Mental Health Awareness Week is starting on 9th May–15th May. The Mental Health Foundation has announced that the theme for 2022 will be loneliness, in support of those who experience this and how we as individuals can support others.
The decision for the theme was based on the consequences of the pandemic and feelings of isolation due to lockdown, and rules left many people distressed. The Community Life Survey, which was conducted between April 2020 to March 2021, found that approximately three million people in the UK feel lonely often or all of the time.
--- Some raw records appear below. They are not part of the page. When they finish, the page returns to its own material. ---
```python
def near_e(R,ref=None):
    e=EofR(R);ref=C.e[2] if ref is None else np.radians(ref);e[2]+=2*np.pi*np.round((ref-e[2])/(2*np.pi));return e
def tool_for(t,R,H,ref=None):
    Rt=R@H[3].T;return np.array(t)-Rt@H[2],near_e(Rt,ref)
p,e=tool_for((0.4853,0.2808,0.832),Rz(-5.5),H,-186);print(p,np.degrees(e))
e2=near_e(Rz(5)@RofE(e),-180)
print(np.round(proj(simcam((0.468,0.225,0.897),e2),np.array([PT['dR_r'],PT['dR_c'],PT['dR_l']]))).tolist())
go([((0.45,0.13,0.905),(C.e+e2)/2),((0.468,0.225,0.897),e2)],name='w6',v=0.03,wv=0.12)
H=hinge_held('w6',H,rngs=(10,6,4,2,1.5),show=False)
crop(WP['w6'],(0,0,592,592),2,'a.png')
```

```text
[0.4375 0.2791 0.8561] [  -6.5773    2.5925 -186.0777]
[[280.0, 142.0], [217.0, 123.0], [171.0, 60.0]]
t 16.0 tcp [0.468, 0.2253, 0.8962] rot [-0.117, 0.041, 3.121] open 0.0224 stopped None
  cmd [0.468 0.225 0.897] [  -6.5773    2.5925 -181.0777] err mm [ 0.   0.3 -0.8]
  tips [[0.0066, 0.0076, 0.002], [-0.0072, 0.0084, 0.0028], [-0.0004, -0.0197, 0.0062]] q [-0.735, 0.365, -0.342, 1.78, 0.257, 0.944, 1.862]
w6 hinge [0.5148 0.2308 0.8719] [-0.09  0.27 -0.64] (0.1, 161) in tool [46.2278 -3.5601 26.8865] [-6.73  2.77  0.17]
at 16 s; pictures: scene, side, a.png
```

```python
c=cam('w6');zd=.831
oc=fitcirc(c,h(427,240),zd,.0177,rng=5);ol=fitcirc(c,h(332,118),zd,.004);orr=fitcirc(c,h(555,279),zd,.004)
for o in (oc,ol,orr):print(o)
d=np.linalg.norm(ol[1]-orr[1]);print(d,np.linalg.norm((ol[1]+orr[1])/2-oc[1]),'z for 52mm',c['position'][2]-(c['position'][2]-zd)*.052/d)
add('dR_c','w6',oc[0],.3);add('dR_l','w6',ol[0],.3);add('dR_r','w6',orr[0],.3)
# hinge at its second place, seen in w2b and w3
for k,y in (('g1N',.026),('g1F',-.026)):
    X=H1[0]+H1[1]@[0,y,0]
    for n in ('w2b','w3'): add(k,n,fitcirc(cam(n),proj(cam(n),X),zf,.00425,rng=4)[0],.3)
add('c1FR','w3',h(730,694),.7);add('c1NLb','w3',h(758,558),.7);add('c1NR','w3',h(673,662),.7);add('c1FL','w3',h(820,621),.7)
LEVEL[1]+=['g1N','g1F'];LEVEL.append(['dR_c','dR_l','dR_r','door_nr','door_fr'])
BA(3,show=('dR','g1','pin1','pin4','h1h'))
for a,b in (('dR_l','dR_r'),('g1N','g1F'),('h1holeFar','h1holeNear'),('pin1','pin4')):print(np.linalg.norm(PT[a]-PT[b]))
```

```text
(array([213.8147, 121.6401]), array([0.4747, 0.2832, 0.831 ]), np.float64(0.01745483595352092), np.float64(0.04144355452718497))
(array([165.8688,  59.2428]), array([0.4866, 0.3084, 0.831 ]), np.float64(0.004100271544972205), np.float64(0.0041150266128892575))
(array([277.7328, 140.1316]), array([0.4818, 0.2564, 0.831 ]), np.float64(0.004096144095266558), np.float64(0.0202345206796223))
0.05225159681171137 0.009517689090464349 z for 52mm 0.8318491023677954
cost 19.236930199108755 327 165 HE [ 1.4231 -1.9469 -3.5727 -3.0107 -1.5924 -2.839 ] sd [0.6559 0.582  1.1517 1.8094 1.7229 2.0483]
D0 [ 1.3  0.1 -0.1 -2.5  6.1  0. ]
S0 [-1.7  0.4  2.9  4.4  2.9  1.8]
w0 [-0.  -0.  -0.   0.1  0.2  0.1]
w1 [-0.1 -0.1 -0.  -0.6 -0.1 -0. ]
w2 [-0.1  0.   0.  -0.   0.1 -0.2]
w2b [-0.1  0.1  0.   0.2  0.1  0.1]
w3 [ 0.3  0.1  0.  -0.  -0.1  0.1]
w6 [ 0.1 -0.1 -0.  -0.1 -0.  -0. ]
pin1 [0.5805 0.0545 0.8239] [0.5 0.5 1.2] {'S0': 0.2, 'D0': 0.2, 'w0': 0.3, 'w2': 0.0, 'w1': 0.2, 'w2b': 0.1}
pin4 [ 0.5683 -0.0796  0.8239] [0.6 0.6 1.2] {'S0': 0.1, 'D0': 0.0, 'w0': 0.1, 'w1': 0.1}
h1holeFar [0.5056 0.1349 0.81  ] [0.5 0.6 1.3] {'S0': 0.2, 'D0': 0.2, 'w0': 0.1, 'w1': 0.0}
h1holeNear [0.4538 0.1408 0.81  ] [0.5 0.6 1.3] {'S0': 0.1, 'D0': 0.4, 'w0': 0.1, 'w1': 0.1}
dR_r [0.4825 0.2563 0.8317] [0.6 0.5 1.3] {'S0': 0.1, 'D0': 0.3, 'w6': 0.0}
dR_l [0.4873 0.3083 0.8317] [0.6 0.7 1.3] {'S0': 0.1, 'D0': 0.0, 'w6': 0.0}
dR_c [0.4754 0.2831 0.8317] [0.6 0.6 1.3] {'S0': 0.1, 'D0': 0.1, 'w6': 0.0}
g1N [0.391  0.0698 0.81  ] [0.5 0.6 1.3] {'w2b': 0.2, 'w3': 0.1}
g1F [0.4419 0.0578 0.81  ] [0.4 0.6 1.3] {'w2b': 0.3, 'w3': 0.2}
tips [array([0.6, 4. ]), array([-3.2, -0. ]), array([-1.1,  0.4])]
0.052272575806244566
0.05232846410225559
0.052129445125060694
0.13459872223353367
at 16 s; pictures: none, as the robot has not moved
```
So, with the occasion being near, it’s essential to express awareness of the feelings that thosearound us may be experiencing, whether they are open about it.
Gabriella Peace, the communications manager from the UK’s leading greeting card supplier, discusses showing support, said: ‘With Mental Health Awareness Week upon us, it’s an opportunity to show support to our loved ones. But it’s important to do this all year round, too, and acknowledge many mental health issues, including loneliness. Giving a card is a simple way to remind those around us that we are thinking of them, and it goes a long way.’
Here, we explore how you can show support this Mental Health Awareness Week and how you can celebrate.
Show your support
While some people may be open about their mental health issues, others suffer in silence – but offering your time is a way to show your support. Cards are a great way to remind those who are open about their struggles that you are always around for a chat during their times of need, and a ‘thinking of you’ card will reflect your awareness.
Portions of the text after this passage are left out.